- Born: December 26, 1925 New York City, U.S.
- Died: January 10, 2021 (aged 95) New York City, U.S.
- Occupation: Actress
- Years active: 1954–1960
- Spouse: Robert Cordier ​ ​(m. 1962; died 2020)​
- Children: 2

= Betty Lou Holland =

American actress (1926–2021)

Betty Lou Holland (December 26, 1925 – January 10, 2021), also known as Betty Lou Cordier, was an American actress who worked on stage, in television, and in film during the decades of the 1940s, 1950s, and early 1960s. She was best known for her work on Broadway and as a lead in a 1960 television adaptation of The Devil and Daniel Webster.

== Biography ==
Betty Lou Holland was born in New York City on December 26, 1925. She began acting on the stage in the 1940s and appeared on Broadway, in Call Me Mister, Annie Get Your Gun, and The Devil's Disciple.

In The Member of the Wedding, the actress was in her 20s when she played a 12 year old.

She continued to act on stage through the 1950s, playing a leading role in Six Characters in Search of an Author, and the George Bernard Shaw play, The Devil's Disciple.

Holland acted in television programs in the 1950s. Holland was one of the principal roles of the NBC television adaptation of The Devil and Daniel Webster.

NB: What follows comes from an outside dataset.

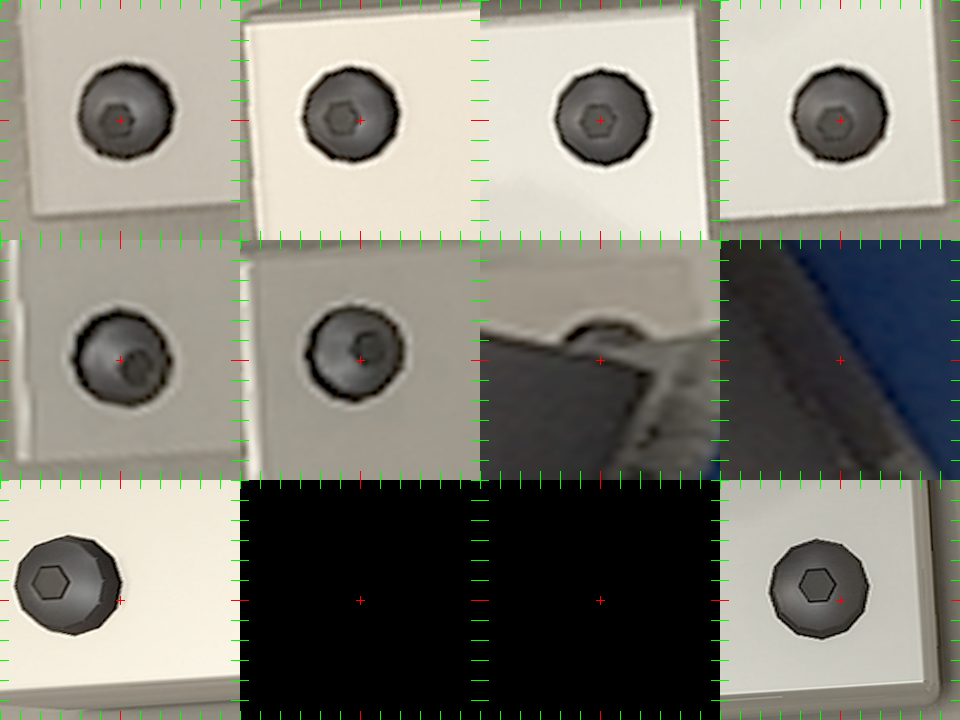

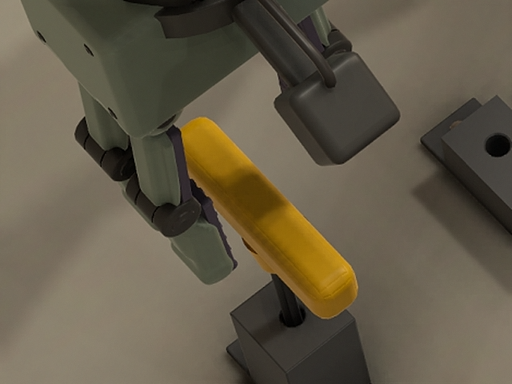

Holland played in the NBC-television special, Johnny Belinda in 1958. She also appeared in a TV version of Daphne Du Maurier's The Birds on the CBS series Danger on May 31, 1955. In 1958 she portrayed a secretary recovering from mental illness in the TV drama series Decoy.

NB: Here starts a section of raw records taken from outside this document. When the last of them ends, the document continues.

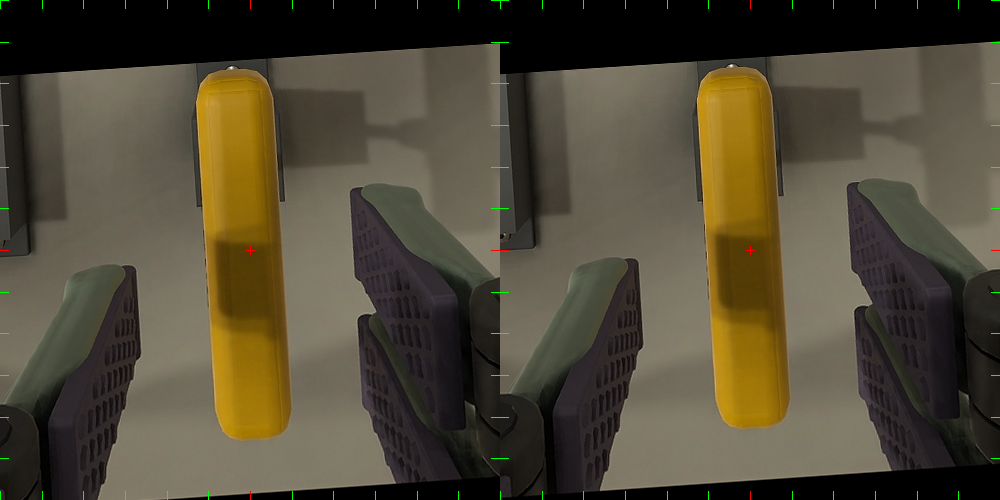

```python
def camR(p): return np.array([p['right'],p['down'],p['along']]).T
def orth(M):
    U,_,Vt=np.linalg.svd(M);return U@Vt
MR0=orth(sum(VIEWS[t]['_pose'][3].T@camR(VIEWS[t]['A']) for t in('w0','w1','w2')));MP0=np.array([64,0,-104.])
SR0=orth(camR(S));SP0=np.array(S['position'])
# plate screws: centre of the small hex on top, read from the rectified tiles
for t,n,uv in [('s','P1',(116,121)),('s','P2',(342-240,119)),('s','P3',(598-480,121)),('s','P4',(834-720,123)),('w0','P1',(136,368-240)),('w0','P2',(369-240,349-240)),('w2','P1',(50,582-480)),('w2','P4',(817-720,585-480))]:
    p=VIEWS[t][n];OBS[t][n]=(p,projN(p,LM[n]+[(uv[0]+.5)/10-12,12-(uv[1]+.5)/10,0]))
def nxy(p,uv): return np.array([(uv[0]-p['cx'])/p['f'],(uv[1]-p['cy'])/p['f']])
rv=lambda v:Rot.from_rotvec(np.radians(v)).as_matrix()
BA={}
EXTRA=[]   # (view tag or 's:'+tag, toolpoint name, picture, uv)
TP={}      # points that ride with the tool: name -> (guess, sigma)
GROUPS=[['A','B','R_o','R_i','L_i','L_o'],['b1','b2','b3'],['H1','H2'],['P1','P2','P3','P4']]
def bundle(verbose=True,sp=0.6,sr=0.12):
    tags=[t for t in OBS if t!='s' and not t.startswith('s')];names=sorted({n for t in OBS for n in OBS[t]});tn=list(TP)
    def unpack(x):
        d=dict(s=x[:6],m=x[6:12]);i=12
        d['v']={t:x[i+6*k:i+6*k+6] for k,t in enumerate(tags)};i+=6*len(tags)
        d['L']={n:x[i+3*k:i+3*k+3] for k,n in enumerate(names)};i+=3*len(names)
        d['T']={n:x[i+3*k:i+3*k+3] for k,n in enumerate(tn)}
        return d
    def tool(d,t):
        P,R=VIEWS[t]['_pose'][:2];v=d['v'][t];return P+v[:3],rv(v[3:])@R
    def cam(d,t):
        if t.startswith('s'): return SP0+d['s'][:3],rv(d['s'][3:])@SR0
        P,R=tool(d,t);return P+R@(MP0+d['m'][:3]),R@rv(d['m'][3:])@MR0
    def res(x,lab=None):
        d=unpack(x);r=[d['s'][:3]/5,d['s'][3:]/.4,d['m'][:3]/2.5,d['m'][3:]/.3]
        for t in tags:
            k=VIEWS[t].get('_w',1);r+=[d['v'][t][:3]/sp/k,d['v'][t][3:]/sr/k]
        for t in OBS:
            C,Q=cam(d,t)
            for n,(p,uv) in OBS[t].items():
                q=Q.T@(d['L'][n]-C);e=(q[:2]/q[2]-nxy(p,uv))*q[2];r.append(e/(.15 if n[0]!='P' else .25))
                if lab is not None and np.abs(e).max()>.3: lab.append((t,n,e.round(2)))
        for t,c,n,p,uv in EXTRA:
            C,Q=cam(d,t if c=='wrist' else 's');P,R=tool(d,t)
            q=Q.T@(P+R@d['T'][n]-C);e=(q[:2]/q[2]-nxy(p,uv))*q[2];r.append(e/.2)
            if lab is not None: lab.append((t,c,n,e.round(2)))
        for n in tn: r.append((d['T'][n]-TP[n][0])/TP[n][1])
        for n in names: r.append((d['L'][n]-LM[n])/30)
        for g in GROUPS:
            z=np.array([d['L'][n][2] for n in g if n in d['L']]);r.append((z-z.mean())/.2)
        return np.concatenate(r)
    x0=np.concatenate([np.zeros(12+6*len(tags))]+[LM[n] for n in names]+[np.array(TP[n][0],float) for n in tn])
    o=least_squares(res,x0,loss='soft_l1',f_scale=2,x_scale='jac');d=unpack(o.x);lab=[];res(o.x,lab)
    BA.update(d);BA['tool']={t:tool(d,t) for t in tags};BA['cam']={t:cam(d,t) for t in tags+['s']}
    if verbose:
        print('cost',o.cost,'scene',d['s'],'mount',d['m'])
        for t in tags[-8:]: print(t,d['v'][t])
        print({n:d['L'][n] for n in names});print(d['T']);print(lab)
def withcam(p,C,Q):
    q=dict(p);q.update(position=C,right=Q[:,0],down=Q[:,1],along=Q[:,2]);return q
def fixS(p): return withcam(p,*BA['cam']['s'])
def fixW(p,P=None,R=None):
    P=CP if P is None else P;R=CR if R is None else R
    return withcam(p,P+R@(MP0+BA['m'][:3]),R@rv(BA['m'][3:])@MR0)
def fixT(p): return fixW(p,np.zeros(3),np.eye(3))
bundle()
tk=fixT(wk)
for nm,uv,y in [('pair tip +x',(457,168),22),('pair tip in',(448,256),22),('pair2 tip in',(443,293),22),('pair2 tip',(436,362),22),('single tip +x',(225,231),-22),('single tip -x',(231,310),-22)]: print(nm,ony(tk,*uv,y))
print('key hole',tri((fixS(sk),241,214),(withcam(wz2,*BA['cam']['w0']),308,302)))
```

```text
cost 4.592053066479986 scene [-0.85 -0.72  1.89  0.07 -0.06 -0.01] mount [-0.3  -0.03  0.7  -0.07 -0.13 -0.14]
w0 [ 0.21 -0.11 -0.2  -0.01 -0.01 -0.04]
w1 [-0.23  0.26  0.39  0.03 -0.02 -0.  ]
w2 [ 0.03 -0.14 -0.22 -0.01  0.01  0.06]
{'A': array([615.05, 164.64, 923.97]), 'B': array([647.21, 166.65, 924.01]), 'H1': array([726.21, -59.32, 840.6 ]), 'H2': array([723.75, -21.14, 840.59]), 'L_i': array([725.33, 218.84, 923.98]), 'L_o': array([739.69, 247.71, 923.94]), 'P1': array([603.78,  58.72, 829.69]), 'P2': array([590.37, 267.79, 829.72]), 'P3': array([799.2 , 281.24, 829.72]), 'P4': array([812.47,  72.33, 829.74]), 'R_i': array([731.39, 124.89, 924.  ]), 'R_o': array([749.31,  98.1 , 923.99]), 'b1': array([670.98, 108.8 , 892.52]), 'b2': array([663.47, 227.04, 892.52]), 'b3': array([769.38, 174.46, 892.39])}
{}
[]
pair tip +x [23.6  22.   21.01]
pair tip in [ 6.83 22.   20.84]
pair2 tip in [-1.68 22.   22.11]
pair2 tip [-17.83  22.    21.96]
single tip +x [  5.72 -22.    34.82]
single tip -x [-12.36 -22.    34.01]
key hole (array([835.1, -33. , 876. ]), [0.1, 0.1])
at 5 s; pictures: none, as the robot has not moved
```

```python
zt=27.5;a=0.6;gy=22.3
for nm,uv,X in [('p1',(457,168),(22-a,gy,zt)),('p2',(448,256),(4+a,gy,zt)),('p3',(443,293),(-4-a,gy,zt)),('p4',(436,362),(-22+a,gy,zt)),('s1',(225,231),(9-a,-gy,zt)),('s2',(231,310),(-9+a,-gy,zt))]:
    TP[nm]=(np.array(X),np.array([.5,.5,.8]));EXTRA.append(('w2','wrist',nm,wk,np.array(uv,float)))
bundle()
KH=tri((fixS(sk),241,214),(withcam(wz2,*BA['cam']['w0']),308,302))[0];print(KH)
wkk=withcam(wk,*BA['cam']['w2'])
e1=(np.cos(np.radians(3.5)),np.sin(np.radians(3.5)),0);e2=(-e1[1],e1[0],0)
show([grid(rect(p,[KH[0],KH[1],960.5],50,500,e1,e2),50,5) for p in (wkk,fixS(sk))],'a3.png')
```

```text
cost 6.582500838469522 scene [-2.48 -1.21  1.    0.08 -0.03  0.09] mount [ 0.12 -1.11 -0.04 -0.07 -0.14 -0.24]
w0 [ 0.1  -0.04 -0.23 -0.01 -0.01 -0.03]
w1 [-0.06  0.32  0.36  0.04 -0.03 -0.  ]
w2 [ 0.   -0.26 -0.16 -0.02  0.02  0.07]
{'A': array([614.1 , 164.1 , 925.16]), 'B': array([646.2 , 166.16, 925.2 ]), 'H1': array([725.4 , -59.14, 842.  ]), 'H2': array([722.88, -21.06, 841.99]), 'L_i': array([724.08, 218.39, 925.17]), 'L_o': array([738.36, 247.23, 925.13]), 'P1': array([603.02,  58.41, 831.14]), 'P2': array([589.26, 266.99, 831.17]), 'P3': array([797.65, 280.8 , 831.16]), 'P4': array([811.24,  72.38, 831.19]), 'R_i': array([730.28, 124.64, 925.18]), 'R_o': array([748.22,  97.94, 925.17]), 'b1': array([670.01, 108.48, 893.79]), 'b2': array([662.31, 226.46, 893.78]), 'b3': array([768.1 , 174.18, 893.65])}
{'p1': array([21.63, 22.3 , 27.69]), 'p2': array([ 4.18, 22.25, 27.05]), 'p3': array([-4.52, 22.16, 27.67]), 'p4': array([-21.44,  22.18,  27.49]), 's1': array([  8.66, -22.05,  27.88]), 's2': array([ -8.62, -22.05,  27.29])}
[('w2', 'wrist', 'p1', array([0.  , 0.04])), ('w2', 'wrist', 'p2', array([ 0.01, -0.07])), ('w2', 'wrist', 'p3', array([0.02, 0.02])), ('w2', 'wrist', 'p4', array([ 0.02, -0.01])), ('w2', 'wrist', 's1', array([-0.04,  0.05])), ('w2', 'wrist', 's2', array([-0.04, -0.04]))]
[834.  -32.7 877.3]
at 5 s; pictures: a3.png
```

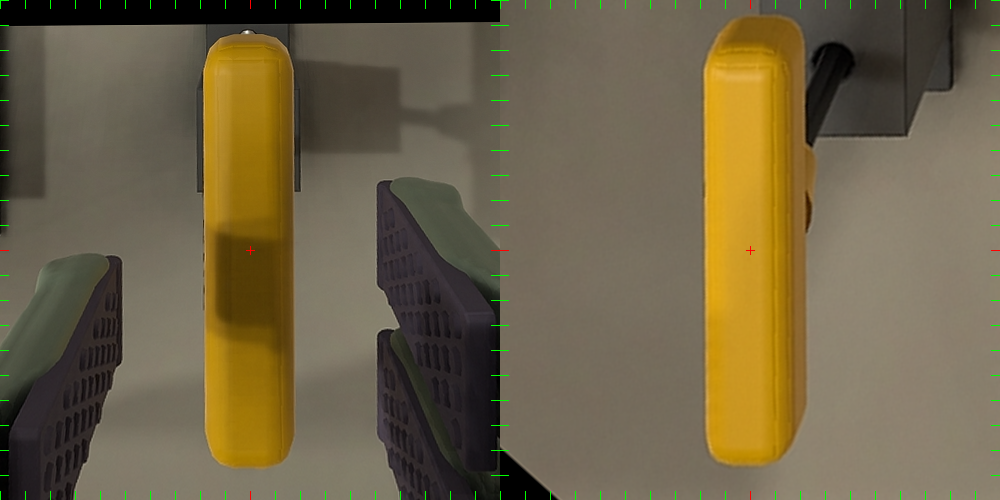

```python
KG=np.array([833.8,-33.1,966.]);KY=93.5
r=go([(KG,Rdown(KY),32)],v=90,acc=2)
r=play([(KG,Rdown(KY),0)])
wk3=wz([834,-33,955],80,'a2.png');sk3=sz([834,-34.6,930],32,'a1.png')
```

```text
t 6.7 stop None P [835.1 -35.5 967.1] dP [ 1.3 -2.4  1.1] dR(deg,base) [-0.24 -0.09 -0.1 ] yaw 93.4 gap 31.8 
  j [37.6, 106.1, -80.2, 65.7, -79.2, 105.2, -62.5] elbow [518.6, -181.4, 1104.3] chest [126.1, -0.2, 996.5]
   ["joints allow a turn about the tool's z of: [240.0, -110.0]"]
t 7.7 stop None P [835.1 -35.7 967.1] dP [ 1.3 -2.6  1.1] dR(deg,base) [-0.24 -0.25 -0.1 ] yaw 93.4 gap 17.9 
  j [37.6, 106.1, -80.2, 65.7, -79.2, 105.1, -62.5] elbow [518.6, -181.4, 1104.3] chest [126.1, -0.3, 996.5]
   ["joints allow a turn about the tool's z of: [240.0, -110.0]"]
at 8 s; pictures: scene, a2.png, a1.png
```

She was in only two motion pictures, playing the role of Mrs. Faulkner, mother of Kim Stanley's character, in The Goddess (1958) and playing Roz Moreland in The Man in the Net (1959).

In The Goddess, Holland recalled that the religious conversion scene, which was long, was applauded by the Hollywood crew, not for the acting, but because all actors had remembered their lines.

== Personal life ==
She married Robert Cordier, a Belgian-Franco-American director and poet, in January 1962 in New York. They had two children, Cecilia Cordier and Horace Cordier. Robert Cordier died in Paris in April 2020, from complications of COVID-19. Betty Lou Cordier survived a COVID-19 infection, but died some months later in New York City on January 10, 2021, at the age of 95.